UNITED STATES DISTRICT COURT MIDDLE DISTRICT OF FLORIDA FORT MYERS DIVISION
Jan 19, 2016
Case No: 2:15-cv-30-FtM-38MRM (M.D. Fla. Jan. 19, 2016)

Opinion

Case No: 2:15-cv-30-FtM-38MRM

01-19-2016

JULIO SERRANO, RICARDO MARTINEZ and RICARDO MARTINEZ-MARTINEZ, Plaintiffs, v. A PLUS PAINTING, LLC, Defendant/Third Party Plaintiff VALENTIN DIAZ OVANDO, Third Party Defendants


REPORT AND RECOMMENDATION

TO THE UNITED STATES DISTRICT COURT

This cause comes before the Court on the Joint Motion for Approval of Settlement and Dismissal of Action with Prejudice (Doc. 57) and Settlement Agreement and Full and Final Mutual Release of All Claims (Doc. 57-1) filed on December 8, 2015. Plaintiffs Julio Serrano, Ricardo Martinez, and Ricardo Martinez-Martinez together with Defendant A Plus Painting, LLC ("A Plus") request that the Court approve the parties' settlement of the Fair Labor Standards Act ("FLSA") claims.

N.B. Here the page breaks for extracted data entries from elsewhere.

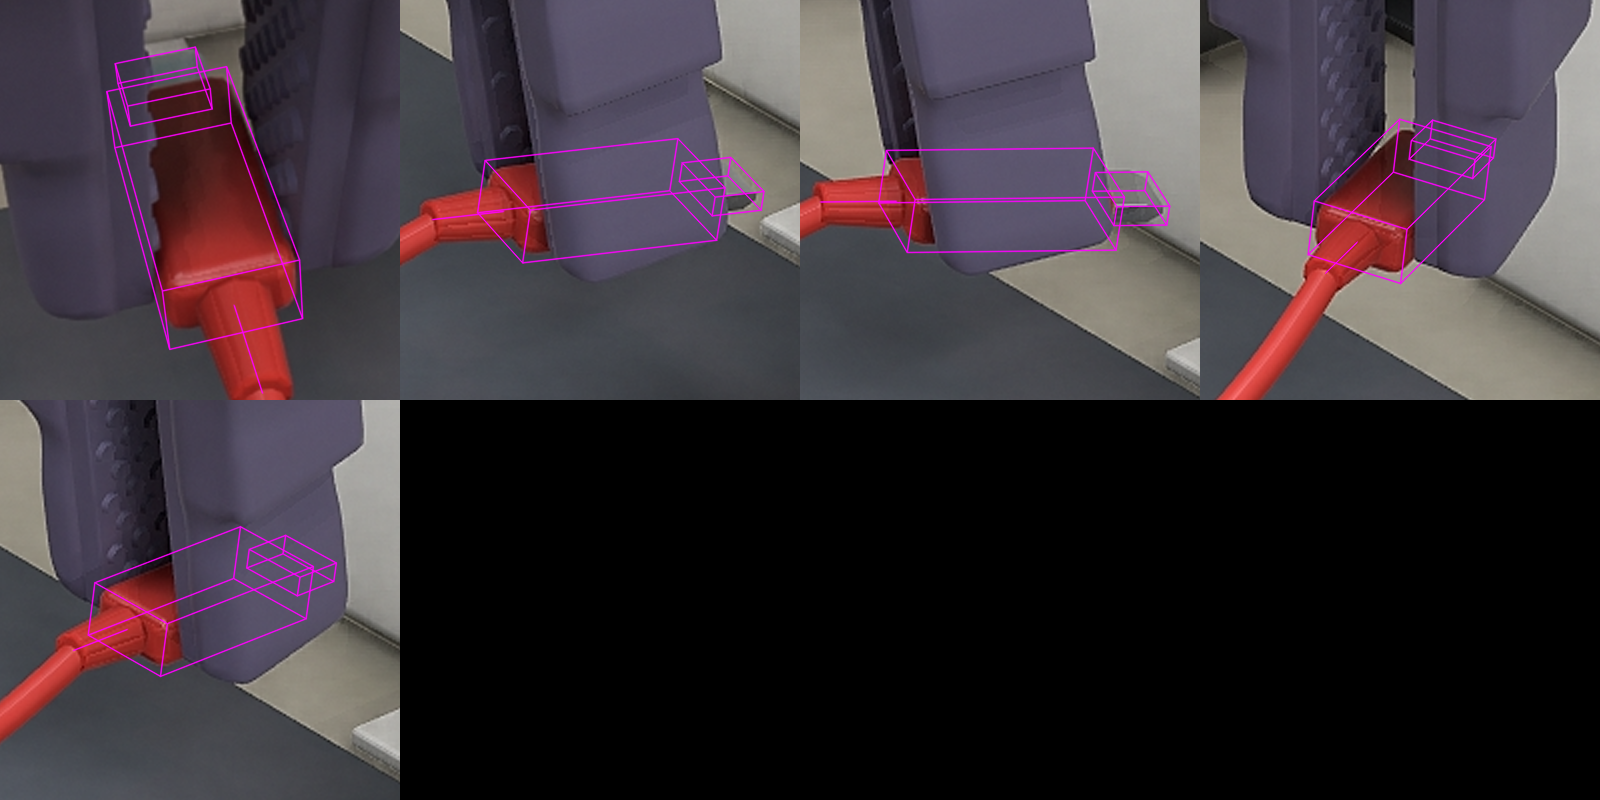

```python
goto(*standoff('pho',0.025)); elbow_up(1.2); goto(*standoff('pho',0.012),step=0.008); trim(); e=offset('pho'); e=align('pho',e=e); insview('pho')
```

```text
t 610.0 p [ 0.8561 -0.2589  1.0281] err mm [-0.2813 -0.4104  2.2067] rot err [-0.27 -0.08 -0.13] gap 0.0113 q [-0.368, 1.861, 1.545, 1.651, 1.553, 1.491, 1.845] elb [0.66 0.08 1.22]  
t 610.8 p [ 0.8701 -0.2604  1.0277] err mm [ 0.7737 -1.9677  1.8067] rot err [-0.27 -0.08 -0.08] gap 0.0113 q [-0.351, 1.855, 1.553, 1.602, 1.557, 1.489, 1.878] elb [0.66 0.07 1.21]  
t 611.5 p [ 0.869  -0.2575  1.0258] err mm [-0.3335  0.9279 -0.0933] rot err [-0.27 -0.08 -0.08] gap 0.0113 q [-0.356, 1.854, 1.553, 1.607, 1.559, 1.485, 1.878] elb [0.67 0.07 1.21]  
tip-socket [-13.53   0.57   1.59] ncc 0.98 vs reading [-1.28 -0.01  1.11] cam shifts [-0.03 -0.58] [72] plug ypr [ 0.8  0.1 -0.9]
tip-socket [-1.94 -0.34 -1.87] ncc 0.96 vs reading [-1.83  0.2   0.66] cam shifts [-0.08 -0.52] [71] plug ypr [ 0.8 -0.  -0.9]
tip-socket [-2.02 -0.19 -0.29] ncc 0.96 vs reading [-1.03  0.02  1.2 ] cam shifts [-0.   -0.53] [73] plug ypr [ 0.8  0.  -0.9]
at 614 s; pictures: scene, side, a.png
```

Plaintiffs brought the instant action against A Plus, alleging two counts: (1) Recovery of Overtime Compensation (Count I); and (2) Recovery of Minimum Wages (Count II). (Doc. 1 at 5-6). A Plus denies these allegations, and filed Counterclaims against Plaintiff Serrano (Counts V and VI) and a Third-Party Complaint against Valentin Diaz Ovando (Counts I-IV). (Doc. 45 at 10-15). In an Order dated September 8, 2015, the Court dismissed the Counterclaims against Plaintiff Serrano (Counts V and VI), but granted Defendant A Plus leave to refile those Counterclaims for the purpose of reducing any recovery Plaintiff Serrano might obtain on his main claims. (Doc. 48 at 4-5 (citing Cole v. Supreme Cabinets, Inc., No. 3:06-cv-772-J-33TEM, 2007 WL 1696029, at *4 (M.D. Fla. June 12, 2007)). Defendant A Plus then re-filed its Counterclaims against Plaintiff Serrano for the purpose of set-off only (Counts V and VI) and reasserted its a Third-Party Complaint against Valentin Diaz Ovando (Counts I-IV). (Doc. 51 at 10-15). There is no indication on the docket that Ovando was ever served with the Third-Party Complaint or has made an appearance in response to same.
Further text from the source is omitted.